QuoteI am a programmer, as a hobby since I was in high school back in 1996, and recently Im attempting to develop my own game. Ive also looked into modding Rimworld and its code. (I admit I haven't looked since alpha13)
Programming is not as simple as "just adding a property" and expecting everything to start working with it. Anything and everything that you want done, must have code specifically telling the program how, when, and where to do it. And each class needs equally as extensive code relating to how to interact with the property of other classes.
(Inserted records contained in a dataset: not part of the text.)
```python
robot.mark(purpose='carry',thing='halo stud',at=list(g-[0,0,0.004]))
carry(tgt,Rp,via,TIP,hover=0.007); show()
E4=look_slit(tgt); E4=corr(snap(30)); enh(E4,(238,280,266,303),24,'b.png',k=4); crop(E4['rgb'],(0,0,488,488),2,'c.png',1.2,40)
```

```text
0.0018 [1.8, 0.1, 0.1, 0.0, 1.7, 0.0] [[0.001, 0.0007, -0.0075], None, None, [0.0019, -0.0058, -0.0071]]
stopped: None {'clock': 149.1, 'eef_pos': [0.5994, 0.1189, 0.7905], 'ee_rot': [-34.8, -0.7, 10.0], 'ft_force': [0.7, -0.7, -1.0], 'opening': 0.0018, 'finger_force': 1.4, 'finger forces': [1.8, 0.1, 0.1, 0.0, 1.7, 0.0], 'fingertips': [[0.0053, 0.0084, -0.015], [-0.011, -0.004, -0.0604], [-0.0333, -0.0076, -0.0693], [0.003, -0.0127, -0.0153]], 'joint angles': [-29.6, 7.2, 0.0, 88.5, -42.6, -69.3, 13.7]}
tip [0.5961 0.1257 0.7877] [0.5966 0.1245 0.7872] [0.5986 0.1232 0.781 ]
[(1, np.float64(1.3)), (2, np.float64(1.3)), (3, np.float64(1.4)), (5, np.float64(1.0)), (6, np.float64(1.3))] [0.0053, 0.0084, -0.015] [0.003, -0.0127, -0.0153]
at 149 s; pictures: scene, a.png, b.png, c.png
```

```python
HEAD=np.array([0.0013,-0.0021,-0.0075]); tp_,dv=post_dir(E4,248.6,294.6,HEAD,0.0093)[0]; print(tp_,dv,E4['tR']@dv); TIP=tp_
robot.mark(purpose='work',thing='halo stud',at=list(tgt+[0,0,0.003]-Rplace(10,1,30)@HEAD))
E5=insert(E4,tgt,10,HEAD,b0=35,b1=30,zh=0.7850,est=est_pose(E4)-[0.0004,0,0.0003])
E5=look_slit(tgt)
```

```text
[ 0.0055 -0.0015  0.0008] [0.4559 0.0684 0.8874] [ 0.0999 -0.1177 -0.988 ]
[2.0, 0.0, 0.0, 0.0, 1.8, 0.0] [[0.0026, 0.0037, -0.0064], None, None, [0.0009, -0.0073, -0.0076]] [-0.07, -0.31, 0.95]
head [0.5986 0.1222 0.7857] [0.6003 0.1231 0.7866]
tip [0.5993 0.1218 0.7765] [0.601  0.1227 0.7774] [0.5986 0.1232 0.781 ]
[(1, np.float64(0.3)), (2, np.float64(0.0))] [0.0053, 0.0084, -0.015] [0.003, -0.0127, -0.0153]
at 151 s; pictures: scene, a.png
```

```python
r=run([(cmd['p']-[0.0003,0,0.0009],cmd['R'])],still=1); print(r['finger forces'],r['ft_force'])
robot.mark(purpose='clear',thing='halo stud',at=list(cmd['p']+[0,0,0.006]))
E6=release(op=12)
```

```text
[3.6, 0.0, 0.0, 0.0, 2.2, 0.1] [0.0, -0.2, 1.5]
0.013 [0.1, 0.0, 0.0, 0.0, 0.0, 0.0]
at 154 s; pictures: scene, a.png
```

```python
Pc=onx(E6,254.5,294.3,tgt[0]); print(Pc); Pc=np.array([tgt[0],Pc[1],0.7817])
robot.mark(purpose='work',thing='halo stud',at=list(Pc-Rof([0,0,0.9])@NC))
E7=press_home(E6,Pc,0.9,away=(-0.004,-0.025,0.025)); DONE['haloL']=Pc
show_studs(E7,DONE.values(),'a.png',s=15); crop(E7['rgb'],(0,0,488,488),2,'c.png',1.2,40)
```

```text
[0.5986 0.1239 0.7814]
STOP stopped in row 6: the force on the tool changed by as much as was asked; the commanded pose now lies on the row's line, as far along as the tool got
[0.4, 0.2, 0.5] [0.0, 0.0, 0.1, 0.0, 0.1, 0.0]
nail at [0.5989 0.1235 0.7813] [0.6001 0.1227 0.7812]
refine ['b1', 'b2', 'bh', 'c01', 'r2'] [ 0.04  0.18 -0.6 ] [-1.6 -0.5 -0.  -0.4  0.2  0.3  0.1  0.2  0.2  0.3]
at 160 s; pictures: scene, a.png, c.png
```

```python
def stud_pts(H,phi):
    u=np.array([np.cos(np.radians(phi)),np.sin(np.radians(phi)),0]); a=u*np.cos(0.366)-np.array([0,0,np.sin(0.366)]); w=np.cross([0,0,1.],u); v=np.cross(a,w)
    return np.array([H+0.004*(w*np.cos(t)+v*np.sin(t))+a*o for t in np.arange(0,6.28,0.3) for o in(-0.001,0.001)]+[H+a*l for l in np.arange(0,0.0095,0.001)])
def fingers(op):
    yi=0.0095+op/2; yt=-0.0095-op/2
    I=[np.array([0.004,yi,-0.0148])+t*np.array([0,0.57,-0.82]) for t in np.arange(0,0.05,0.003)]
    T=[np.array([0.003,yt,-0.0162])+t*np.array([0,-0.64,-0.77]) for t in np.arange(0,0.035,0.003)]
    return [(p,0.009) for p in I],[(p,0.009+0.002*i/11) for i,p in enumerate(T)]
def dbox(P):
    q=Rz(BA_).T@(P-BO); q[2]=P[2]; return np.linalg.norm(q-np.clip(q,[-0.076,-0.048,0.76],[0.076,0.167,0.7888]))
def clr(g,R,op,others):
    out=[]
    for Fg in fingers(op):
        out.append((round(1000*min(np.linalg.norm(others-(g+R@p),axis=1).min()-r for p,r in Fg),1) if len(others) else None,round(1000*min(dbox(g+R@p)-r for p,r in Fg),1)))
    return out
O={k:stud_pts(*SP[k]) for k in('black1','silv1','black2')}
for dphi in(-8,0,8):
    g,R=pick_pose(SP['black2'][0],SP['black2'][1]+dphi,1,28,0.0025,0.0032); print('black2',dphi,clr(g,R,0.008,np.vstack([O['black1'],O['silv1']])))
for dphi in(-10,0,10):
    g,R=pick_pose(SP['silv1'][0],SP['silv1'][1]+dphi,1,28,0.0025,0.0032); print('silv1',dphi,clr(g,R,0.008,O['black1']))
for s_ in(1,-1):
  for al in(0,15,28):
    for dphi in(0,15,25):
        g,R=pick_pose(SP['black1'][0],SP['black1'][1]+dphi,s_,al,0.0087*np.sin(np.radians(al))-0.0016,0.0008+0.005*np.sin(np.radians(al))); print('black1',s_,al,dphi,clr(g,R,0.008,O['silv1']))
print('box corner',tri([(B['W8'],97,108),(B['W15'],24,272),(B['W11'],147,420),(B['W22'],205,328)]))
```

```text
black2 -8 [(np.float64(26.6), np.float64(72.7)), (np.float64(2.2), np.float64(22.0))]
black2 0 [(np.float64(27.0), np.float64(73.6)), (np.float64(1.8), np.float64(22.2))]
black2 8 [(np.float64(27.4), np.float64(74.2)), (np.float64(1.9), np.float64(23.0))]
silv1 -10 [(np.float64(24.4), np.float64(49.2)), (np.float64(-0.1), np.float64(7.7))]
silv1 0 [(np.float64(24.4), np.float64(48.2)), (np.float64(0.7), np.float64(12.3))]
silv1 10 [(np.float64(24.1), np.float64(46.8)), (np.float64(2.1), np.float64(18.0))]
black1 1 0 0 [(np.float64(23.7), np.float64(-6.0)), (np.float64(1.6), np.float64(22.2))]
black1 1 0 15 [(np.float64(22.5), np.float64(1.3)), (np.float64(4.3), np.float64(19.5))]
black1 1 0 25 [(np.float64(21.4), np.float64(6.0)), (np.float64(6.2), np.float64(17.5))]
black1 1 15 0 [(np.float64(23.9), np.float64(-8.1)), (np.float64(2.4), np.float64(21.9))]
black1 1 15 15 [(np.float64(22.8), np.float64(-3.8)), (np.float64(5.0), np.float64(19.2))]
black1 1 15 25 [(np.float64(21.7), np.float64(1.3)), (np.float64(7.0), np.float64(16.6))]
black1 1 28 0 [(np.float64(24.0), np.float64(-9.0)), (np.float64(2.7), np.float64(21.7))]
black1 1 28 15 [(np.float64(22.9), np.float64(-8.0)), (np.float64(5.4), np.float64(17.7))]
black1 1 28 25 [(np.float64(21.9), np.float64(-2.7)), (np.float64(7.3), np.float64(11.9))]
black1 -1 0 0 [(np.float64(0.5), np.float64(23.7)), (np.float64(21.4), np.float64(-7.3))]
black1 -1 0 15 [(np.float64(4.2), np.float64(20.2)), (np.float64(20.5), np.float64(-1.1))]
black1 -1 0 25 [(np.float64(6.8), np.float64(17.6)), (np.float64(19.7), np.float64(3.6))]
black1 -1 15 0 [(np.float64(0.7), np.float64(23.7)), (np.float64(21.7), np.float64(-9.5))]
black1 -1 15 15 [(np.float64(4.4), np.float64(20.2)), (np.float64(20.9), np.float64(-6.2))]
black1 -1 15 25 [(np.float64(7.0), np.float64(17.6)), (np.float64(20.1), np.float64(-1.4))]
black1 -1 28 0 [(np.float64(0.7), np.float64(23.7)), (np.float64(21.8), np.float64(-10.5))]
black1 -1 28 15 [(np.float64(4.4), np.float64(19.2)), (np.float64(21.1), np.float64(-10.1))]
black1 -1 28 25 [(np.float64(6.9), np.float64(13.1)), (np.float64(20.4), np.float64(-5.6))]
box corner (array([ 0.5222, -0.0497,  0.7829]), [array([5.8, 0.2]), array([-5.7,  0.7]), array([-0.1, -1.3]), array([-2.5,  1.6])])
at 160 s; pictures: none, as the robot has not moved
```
OOP(object oriented programming) allows "child" classes to "inherit" functions of the "parent" class, but that still means you have to specify how classes outside that hierarchy interact with the hierarchy's properties and functions. (and you may want specific classes to interact with existing inherited functions differently than its siblings, which will require a manual rewrite specific to that child class)
Rimworld has passed many iterations and at this point likely has many specific interactions with its various class hierarchies.
As a small example:
You suggested simply adding "claim" property to terrain.
But you can only "un-claim" or "claim" by first selecting an object, or with the "claim" tool.
The "claim" tool doesn't interact with terrain, and you can't select terrain.
So you would need to add "selecting terrain" functionality to the game.
Don't forget to add a "selected Terrain info panel", like how a normal selectable object gets.
How do players select terrain that a normal selectable object is on top of?
Now that terrain is selectable, how does a player "deselect" or clear all selections? (since they can't simply click empty terrain space anymore)
Should terrain be included in band box selections?
How should terrain selection handle selection through double clicking?
This is just the tip of the iceberg. Nothing in programming(as complex as most game programming) is ever as simple as "just add property". Programming is like trying to build your own custom reality. You have to literally create your program's "physics", and manually build every interaction. If you don't, it doesn't happen. You can setup emergent behavior and reacting interactions. But the more complex those interactions become the more difficult it is to keep them in check when you add anything new.
You realize there are such things as terrain-specific tools already, right? There is a lot of stuff already in place that would let Tynan and his team do this with ease.
Programming is easy. Balancing is hard.